FCA launches final consultation on UK crypto rules: custody, consumer protections, credit limits and reporting

The UK Financial Conduct Authority (FCA) opened a final consultation on February 12, 2025, seeking industry and public feedback by March 12, 2025, on ten proposed rules that would form a comprehensive UK crypto regulatory framework. Key proposals address business conduct and consumer protection—transparent pricing, clearer risk disclosures, marketing rules, and potential bans or limits on buying crypto with credit—and stronger custody and client asset safeguards including segregation, cold storage, multisignature, independent audits and insurance.

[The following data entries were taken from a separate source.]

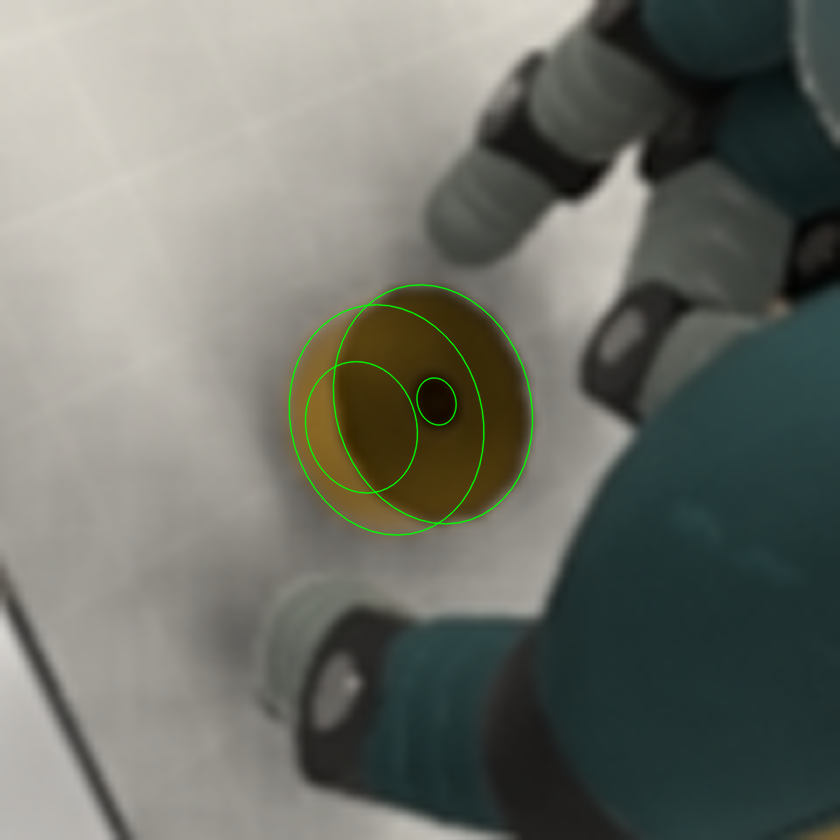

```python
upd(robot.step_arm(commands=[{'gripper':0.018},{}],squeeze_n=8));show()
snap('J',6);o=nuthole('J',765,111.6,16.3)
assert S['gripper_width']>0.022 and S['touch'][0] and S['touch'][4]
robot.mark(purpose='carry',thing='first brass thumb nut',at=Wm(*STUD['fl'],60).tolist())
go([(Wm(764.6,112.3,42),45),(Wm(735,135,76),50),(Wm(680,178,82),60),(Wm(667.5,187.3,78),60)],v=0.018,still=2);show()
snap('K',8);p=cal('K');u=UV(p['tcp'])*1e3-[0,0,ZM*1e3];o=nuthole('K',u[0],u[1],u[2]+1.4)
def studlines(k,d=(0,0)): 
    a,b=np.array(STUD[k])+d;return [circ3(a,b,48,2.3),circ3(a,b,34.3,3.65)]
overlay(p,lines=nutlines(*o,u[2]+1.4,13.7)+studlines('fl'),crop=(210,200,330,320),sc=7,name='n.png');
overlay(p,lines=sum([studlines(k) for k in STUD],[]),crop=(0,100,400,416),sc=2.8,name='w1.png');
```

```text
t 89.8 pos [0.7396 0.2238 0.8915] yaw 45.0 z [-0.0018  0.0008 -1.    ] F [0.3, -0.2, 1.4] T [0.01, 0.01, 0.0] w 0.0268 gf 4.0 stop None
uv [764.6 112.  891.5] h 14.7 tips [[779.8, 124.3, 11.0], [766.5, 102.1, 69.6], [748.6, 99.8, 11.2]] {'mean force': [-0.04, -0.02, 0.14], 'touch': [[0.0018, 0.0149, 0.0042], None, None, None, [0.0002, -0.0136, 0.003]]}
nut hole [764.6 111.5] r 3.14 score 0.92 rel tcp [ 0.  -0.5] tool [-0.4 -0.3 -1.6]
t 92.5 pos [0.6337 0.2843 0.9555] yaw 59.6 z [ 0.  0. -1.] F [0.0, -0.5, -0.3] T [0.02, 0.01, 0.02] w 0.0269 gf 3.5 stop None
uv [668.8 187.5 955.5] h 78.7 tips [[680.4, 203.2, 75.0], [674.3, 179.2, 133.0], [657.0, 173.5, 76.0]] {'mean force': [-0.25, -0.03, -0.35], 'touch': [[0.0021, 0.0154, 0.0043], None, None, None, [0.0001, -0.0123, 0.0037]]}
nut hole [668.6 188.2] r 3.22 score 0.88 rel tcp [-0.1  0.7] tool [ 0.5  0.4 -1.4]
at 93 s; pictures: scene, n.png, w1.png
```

The package also mandates enhanced reporting and transparency via standardized templates for transaction volumes, client demographics and risk exposures, plus new regulatory reporting obligations for crypto asset service providers (CASPs). The FCA plans to review responses in April, publish final rules in Q2 2025, seek parliamentary approval and move to implementation likely in late 2025 or early 2026; applications for CASP licences are expected thereafter. Industry response is cautiously positive: exchanges welcome clarity but warn of higher compliance costs; consumer groups support credit restrictions. Expected market effects include consolidation among smaller firms, higher compliance costs, improved consumer confidence, and greater institutional participation. Traders should watch deadlines and timelines (consultation close: 12 March 2025), potential limits on credit purchases of crypto, and stricter custody standards that may raise operational costs for smaller platforms and reduce liquidity or listings in the short term while boosting long-term market integrity and institutional inflows.
Neutral
The consultation clarifies regulatory expectations, which is positive for long-term market integrity and institutional participation, but introduces measures (credit purchase limits, stricter custody and reporting) that increase compliance costs and could reduce liquidity or listings for smaller firms in the short term. For traders this means potential short-term disruption—reduced offerings, consolidation among smaller platforms, and localized liquidity squeezes—while the long-term effect is likely neutral to mildly bullish as clearer rules increase investor confidence and encourage institutional flows. Overall, the immediate price impact for crypto assets is uncertain and likely muted, so the categorization is neutral.